Infatti mentre la democrazia in Usa ha ormai due secoli di storia, e dal 1787 di crisi istituzionali ne ha viste tante e finora le ha superate indenne, in Brasile la dittatura militare ha ceduto il passo al potere civile solo negli anni fra il 1985 ed il 1988, e la rivolta dei bolsonariani si inserisce in un continente, l’America del Sud, in cui in parecchi Stati, dal Cile al Perù, dalla Colombia all’Argentina, la sindrome del populismo si è imposta con l’avvento di leader carismatici, ma con la conseguenza di avere democrazie sempre più illiberali.
Non c’è alcun dubbio che i rivoltosi di Brasilia, e sicuramente anche i loro ispiratori politici, hanno sperato di trascinare dalla loro parte le forze armate, ma fortunatamente sembra che la polizia federale ed i militari non abbiamo alcuna intenzione di “giocare al golpe”, tanto che hanno risposto all’ordine del Presidente Lula di ripristinare la legalità.
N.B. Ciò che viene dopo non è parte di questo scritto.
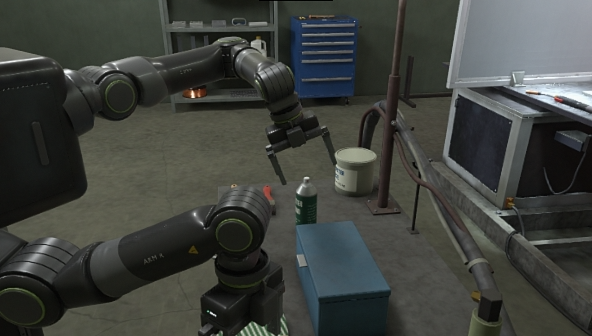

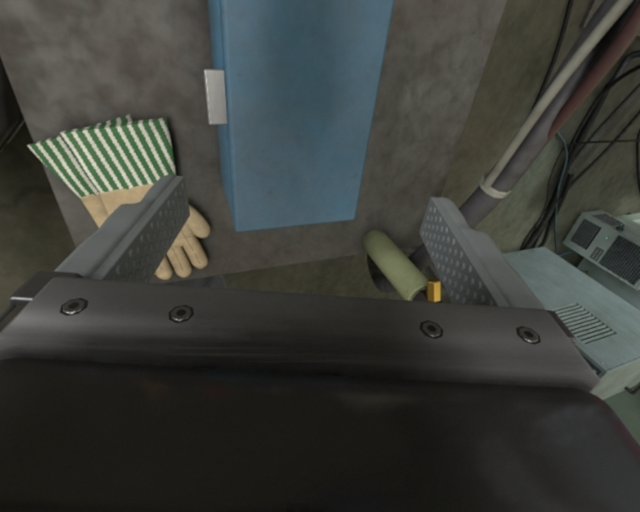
Il fatto che le forze armate non vogliano un colpo di stato, e che tutti i Partiti, compreso quello di Bolsonaro, abbiano condannato questa aggressione alle Istituzioni, almeno nell’immediato dovrebbero garantire la legittimità del voto popolare e di Lula, che da parte sua sembra intenzionato a non reagire con soverchia durezza contro i rivoltosi.
Certo la Presidenza di sinistra non parte in un clima tranquillo, la situazione economica del Brasile è molto difficile, ma la Presidenza Biden assicurerà il sostegno degli Usa alle istituzioni democratiche brasiliane, cosa che non scommetterei sarebbe stata garantita in caso che alla Casa Bianca ci fosse Donald Trump.
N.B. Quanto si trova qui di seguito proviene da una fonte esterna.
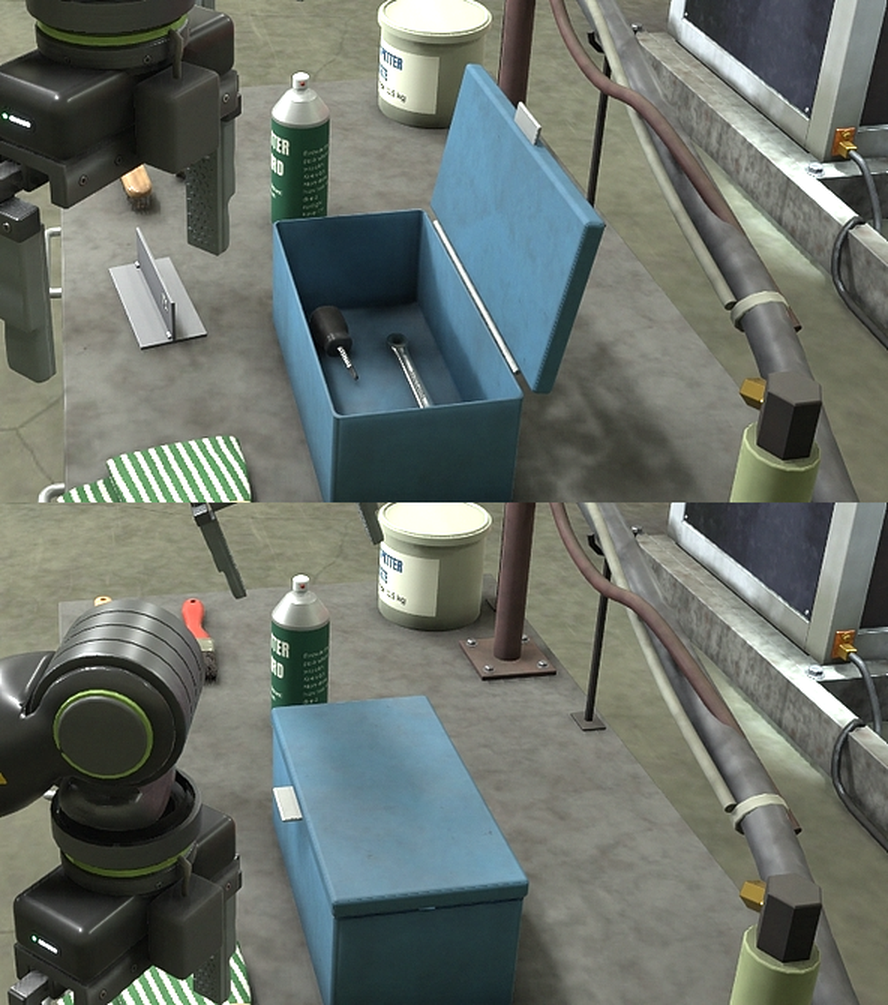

Concludo riportando il tweet che la nostra premier Giorgia Meloni ha spedito in tarda serata, quando già le polemiche per il lungo silenzio si stavano alzando di livello: «Quanto accade in Brasile non può lasciarci indifferenti. Le immagini dell’irruzione nelle sedi istituzionali sono inaccettabili e incompatibili con qualsiasi forma di dissenso democratico. È urgente un ritorno alla normalità ed esprimiamo solidarietà alle Istituzioni brasiliane».
Non avevo alcun dubbio riguardo ai sentimenti democratici del nostro Presidente del Consiglio, nonostante le accuse di nostalgie fasciste rivoltele anche di recente da una sinistra a corto di argomenti, ma è bene che certe cose vengano condannate con immediatezza senza se e senza ma.
Non bisogna mai dimenticare che la democrazia liberale è un sistema complesso, che il populismo nega questa complessità, ma così facendo apre la strada al totalitarismo.